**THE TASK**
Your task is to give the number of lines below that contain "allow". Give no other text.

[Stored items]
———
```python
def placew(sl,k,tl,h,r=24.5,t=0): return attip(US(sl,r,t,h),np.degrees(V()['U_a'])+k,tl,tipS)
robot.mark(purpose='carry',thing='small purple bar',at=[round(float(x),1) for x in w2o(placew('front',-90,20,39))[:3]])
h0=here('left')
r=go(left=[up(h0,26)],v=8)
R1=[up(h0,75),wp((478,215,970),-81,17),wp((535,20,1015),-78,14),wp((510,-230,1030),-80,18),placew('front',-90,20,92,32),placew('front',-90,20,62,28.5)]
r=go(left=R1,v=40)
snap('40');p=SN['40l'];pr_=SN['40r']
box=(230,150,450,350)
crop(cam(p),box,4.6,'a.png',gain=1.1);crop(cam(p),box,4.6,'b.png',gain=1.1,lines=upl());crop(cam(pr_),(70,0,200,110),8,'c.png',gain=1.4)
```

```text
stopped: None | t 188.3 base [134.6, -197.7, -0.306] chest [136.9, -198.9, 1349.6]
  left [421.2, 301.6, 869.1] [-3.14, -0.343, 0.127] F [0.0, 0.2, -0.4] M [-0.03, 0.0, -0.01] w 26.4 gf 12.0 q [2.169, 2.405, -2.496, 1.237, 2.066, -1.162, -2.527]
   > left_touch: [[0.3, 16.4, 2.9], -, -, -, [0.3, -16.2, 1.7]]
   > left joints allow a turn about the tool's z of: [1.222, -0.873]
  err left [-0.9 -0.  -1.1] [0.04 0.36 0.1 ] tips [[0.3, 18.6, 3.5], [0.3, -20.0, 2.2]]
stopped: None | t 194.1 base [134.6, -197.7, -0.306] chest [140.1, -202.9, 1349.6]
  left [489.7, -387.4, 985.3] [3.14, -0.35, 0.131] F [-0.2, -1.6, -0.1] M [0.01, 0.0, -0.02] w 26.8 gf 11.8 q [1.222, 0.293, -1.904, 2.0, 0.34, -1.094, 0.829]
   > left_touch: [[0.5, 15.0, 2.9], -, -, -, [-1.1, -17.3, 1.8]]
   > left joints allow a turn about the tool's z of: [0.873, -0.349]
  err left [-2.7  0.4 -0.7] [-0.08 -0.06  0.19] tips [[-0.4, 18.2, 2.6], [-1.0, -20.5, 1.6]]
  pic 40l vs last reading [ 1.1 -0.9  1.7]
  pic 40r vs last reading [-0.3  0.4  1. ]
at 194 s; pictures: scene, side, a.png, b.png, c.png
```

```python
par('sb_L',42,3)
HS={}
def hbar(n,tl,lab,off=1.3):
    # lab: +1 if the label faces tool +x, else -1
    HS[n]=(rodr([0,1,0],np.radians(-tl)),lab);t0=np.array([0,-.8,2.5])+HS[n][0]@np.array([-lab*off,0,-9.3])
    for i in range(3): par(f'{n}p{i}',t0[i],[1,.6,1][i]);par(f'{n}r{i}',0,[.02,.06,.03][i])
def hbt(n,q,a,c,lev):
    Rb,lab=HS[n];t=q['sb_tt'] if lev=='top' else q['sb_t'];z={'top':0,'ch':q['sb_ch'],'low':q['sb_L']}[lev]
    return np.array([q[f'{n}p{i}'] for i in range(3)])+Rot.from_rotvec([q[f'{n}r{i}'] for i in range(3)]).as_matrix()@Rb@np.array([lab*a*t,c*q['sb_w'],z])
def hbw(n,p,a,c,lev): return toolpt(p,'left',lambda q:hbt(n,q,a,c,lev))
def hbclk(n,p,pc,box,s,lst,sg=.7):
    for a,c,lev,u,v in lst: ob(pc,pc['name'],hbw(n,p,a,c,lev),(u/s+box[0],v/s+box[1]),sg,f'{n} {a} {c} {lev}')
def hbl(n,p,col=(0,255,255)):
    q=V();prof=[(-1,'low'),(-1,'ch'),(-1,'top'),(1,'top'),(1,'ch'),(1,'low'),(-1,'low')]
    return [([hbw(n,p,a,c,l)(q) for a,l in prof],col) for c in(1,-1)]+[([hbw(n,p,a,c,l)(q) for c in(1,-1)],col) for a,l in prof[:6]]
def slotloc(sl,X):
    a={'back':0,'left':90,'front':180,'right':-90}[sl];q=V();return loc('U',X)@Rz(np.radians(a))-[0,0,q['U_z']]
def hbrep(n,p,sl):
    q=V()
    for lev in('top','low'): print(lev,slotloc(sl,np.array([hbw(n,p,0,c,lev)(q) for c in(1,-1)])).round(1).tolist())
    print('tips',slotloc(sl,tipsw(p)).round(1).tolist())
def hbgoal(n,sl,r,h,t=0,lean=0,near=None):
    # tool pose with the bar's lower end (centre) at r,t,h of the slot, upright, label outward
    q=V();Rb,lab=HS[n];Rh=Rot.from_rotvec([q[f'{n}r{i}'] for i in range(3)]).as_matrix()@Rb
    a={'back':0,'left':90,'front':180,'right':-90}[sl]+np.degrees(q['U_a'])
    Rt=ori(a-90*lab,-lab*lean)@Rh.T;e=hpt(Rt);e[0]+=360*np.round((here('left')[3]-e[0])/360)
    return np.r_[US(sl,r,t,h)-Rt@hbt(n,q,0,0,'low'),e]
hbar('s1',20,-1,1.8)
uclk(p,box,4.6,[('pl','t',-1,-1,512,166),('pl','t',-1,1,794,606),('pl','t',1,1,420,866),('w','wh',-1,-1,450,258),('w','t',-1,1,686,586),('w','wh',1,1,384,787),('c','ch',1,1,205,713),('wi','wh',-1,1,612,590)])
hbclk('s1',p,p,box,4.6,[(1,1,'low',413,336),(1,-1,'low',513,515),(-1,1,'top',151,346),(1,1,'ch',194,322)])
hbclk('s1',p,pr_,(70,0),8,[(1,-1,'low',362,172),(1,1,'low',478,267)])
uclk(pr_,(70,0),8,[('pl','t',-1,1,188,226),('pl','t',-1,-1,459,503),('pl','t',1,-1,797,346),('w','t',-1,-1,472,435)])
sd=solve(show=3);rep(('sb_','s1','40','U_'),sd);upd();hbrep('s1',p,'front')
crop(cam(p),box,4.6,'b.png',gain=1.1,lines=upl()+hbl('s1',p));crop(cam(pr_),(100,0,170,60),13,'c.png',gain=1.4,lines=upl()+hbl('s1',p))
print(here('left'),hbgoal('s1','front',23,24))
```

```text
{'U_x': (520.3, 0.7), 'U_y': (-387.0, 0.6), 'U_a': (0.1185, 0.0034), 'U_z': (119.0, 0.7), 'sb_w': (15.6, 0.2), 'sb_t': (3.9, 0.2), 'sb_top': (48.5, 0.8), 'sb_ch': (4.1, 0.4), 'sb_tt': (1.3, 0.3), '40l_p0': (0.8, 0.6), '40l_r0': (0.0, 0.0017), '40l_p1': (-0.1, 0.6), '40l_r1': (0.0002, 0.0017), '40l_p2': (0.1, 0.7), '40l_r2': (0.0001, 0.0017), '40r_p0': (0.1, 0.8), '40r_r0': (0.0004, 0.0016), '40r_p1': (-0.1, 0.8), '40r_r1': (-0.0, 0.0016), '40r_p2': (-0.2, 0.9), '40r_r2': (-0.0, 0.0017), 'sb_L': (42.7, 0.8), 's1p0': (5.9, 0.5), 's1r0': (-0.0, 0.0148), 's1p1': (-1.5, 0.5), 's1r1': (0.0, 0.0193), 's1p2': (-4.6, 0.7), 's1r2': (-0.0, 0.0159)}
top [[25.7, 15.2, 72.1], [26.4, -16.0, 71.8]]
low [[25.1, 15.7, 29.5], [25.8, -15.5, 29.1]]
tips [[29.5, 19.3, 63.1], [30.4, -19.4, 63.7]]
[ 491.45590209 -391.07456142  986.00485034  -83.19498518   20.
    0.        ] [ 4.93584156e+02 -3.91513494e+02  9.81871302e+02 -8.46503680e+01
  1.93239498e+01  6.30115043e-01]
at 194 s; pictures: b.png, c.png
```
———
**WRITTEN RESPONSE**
2